Crate taffy

Taffy

Taffy is a flexible, high-performance library for UI layout. It currently implements the Flexbox, Grid and Block layout algorithms from the CSS specification. Support for other paradigms is planned. For more information on this and other future development plans see the roadmap issue.

Architecture

Taffy is based on a tree of “UI nodes” similar to the tree of DOM nodes that one finds in web-based UI. Each node has:

• A Style struct which holds a set of CSS styles which function as the primary input to the layout computations.
• A Layout struct containing a position (x/y) and a size (width/height) which function as the output of the layout computations.
• Optionally:
  • A Vec set of child nodes
  • “Context”: arbitrary user-defined data (which you can access when using a “measure function” to integrate Taffy with other kinds of layout such as text layout)

Usage of Taffy consists of constructing a tree of UI nodes (with associated styles, children and context), then calling function(s) from Taffy to translate those styles, parent-child relationships and measure functions into a size and position in 2d space for each node in the tree.

High-level API vs.

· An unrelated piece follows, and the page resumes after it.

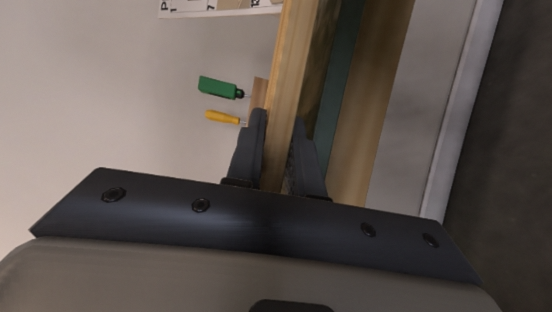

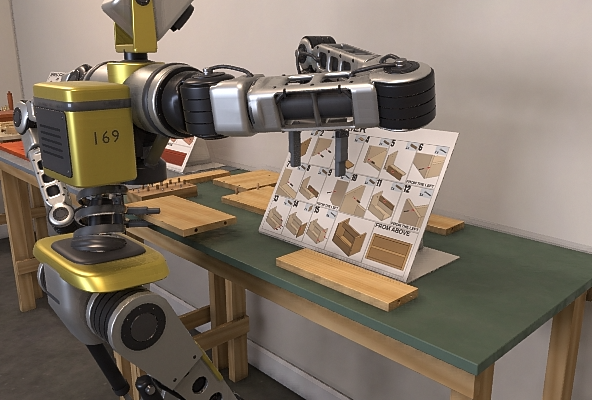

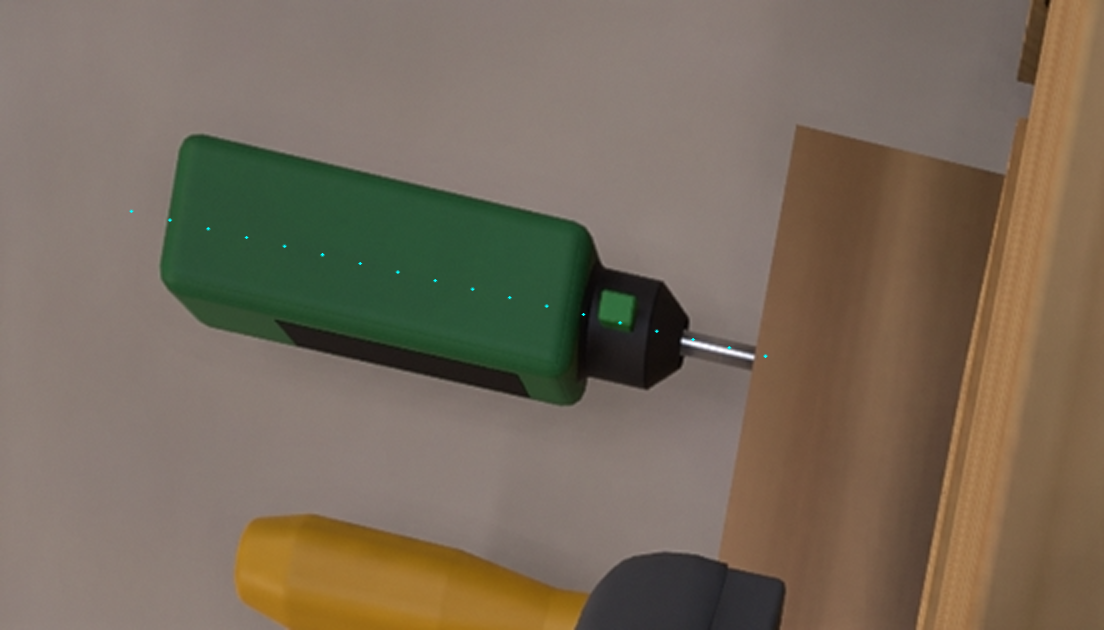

Low-level API

Taffy has two APIs: a high-level API that is simpler and easier to get started with, and a low-level API that is more flexible gives greater control. We would generally recommend the high-level API for users using Taffy standalone and the low-level API for users wanting to embed Taffy as part of a wider layout system or as part of a UI framework that already has it’s own node/widget tree representation.

High-level API

The high-level API consists of the TaffyTree struct which contains a tree implementation and provides methods that allow you to construct a tree of UI nodes. Once constructed, you can call the compute_layout_with_measure method to compute the layout (passing in a “measure function” closure which is used to compute the size of leaf nodes), and then access the layout of each node using the layout method.

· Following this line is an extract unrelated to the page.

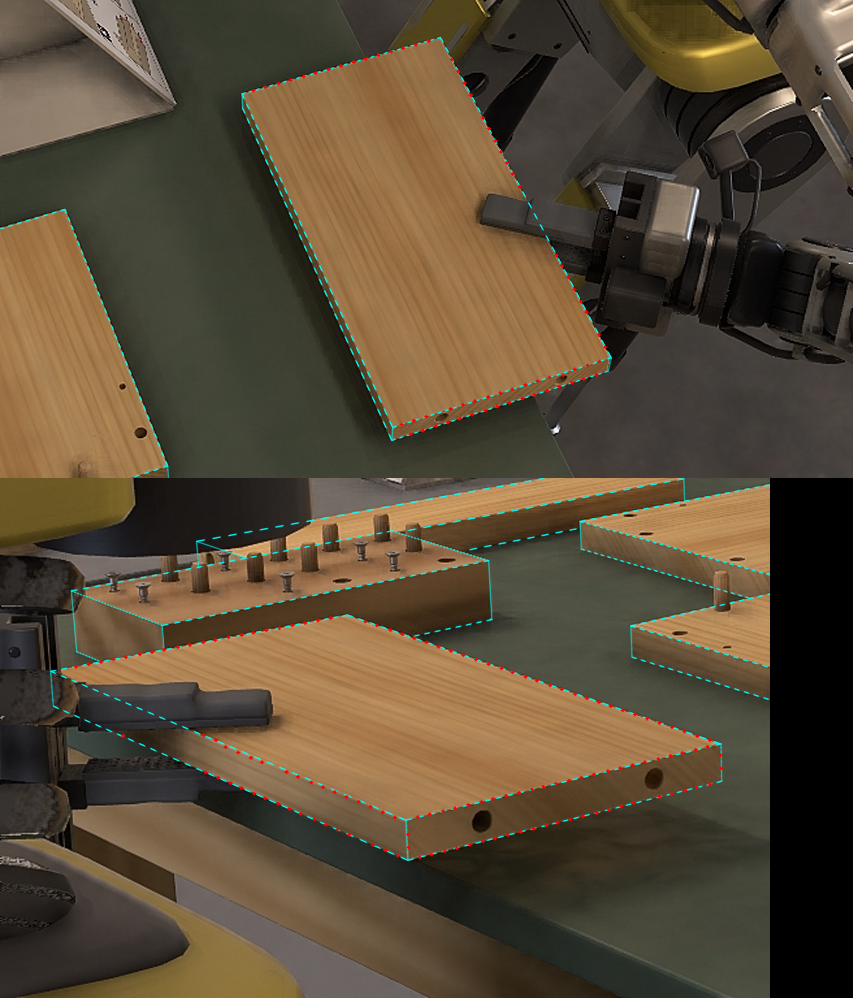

When using the high-level API, Taffy will take care of node storage, caching and dispatching to the correct layout algorithm for a given node for you. See the TaffyTree struct for more details on this API.

Examples which show usage of the high-level API include:

• basic
• flexbox_gap
• grid_holy_grail
• measure
• cosmic_text

In particular, the “measure” example shows how to integrate Taffy layout with other layout modalities such as text or image layout when using the high level API.

Low-level API

The low-level API consists of a set of traits (notably the LayoutPartialTree trait) which define an interface behind which you must implement your own tree implementation, and a set of functions such as compute_flexbox_layout and compute_grid_layout which implement the layout algorithms (for a single node at a time), and are designed to be flexible and easy to integrate into a wider layout or UI system.

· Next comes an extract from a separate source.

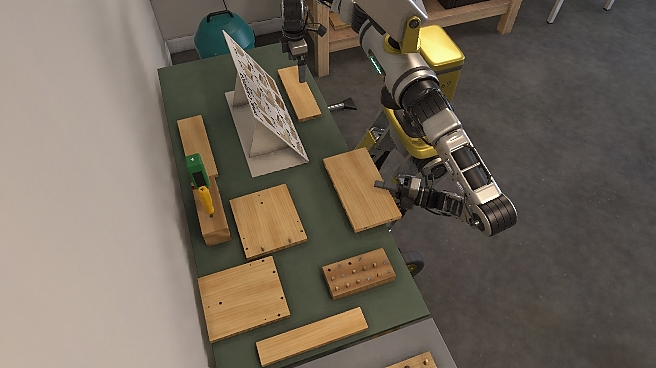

When using this API, you must handle node storage, caching, and dispatching to the correct layout algorithm for a given node yourself. See the crate::tree::traits module for more details on this API.

Examples which show usage of the low-level API are:

• custom_tree_vec which implements a custom Taffy tree using a Vec as an arena with NodeId’s being index’s into the Vec.
• custom_tree_owned_partial which implements a custom Taffy tree using directly owned children with NodeId’s being pointers.
• custom_tree_owned_unsafe which implements a custom Taffy tree using directly owned children with NodeId’s being pointers.

Re-exports

• pub use crate::geometry::*;
• pub use crate::style::*;
• pub use crate::tree::*;

Modules

• compute
  Low-level access to the layout algorithms themselves. For a higher-level API, see the TaffyTree struct.
• geometry
  Geometric primitives useful for layout
• prelude
  Commonly used types
• style
  A typed representation of CSS style properties in Rust. Used as input to layout computation.
• style_helpers
  Helper functions which it make it easier to create instances of types in the style and geometry modules.
• tree
  Contains both a high-level interface to Taffy using a ready-made node tree, and a set of traits for defining custom node trees.
• util
  Helpful misc. utilities such as a function to debug print a tree

Structs

• Style
  A typed representation of the CSS style information for a single node.
• TaffyTree
  An entire tree of UI nodes. The entry point to Taffy’s high-level API.

Traits

• LayoutPartialTree
  Any type that implements LayoutPartialTree can be laid out using Taffy’s algorithms
• PrintTree
  Trait used by the print_tree method which prints a debug representation
• RoundTree
  Trait used by the round_layout method which takes a tree of unrounded float-valued layouts and performs rounding to snap the values to the pixel grid.
• TraversePartialTree
  This trait is Taffy’s abstraction for downward tree traversal. However, this trait does not require access to any node’s other than a single container node’s immediate children unless you also intend to implement TraverseTree.
• TraverseTree
  A marker trait which extends TraversePartialTree with the additional guarantee that the child/children methods can be used to recurse infinitely down the tree. Is required by the RoundTree and the PrintTree traits.

Functions

• compute_block_layout
  Computes the layout of LayoutPartialTree according to the block layout algorithm
• compute_cached_layout
  Attempts to find a cached layout for the specified node and layout inputs.
• compute_flexbox_layout
  Computes the layout of LayoutPartialTree according to the flexbox algorithm
• compute_grid_layout
  Grid layout algorithm This consists of a few phases:
• compute_hidden_layout
  Creates a layout for this node and its children, recursively. Each hidden node has zero size and is placed at the origin
• compute_leaf_layout
  Compute the size of a leaf node (node with no children)
• compute_root_layout
  Compute layout for the root node in the tree
• print_tree
  Prints a debug representation of the computed layout for a tree of nodes, starting with the passed root node.
• round_layout
  Rounds the calculated layout to exact pixel values